Author: Tyrone Huff, DHS Paperwork Reduction Act Officer
Ethnographic Interviews
You can interview 9 or fewer members of the public using the same questions, or any number of people in an unstructured conversation/usability test.
What this means
- If you are asking identical questions, you may only ask 9 or fewer people.
- Note: This means if you are standardizing for a research repository, and asking those questions outright for customer segmentation data, like demographic information, you need to go through the PRA clearance process, because you will be asking each set of 9 people - as soon as you ask the 10th person the question, you pass the 9-person threshold. You do NOT need to go through this process if you are using targeted recruitment strategies to capture the customer segments you need, rather than asking outright.

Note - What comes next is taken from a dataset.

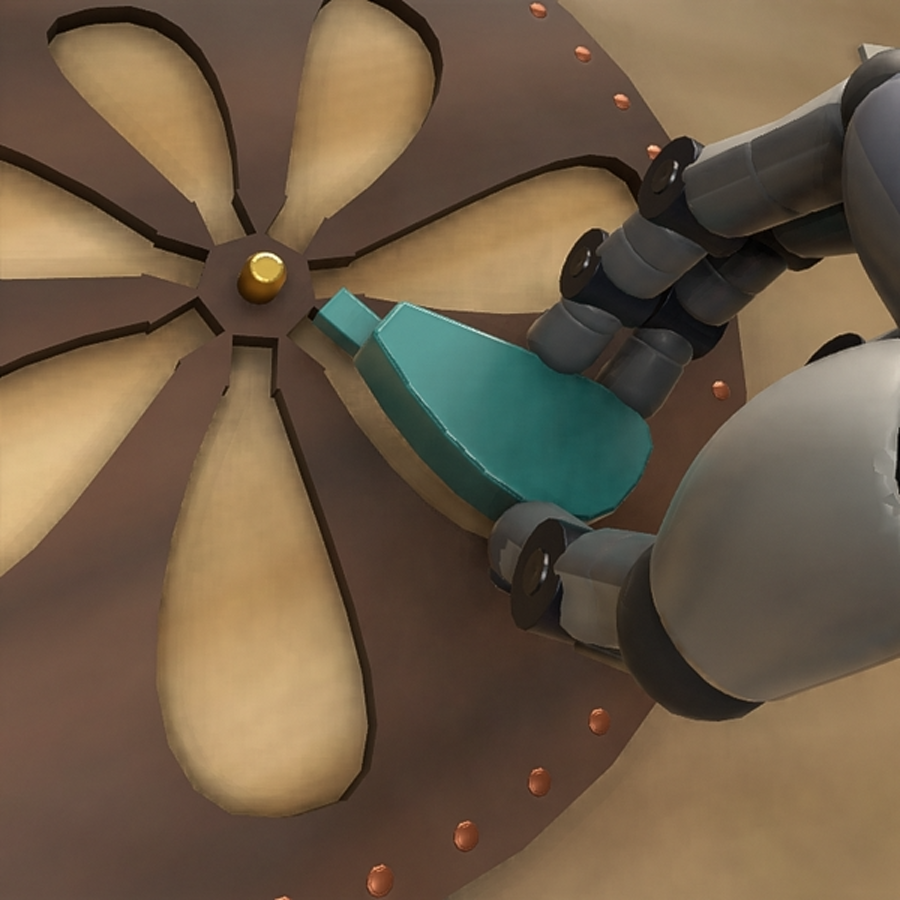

- Questions about different parts/functions of the form are treated separately, and so do not aggregate towards the 9 or fewer limit. If, for example, you are asking questions about one form’s navigation (say, the I-9) to 9 or fewer people, and then another group needs to ask questions about the document upload experience in the same form (to 9 or fewer people), the second group of questions do not require PRA clearance as long as the questions are not identical to the scope of the questions asked of the first group of 9.
- If you are asking questions regarding one form’s navigation to 9 or fewer people, you may ask 9 or fewer people about a different form’s navigation as long as the questions are not the same.
- Similarly, if you are asking questions regarding completing one form to 9 or fewer people, you may ask questions about the experience of submitting the same form as long as the questions are different.
- If you are having an unstructured conversation in front of a prototype or a form, you do not need clearance to perform your research.
- If you have a checklist of things for observers to watch for while you’re having an unstructured conversation, that’s fine, you can ask things like “Why did you do that?” or “What happened?”
- If you start asking questions like “What do you think about this checkbox in the upper left-hand corner”, then those questions would be considered standardized questions and need have PRA clearance, or to be asked of 9 or fewer people.
Surveys or Recruitment
You can ask questions with open text boxes, such as “Tell us how we’re doing”.
What this means
- If you ask a question like “Would you like to provide feedback on your experience?” and provide a box in which you can paste the lyrics to your favorite song, or your grandmother’s cookie recipe in the text box instead of an email address, it does not need clearance.
- Note: Consider the value that you might get from this type of customer feedback. While you might learn a lot about baking, sifting through the responses may require a disproportionate/significant amount of resources.
- These questions should not be required in the course of something like applying for a benefit or opening an account.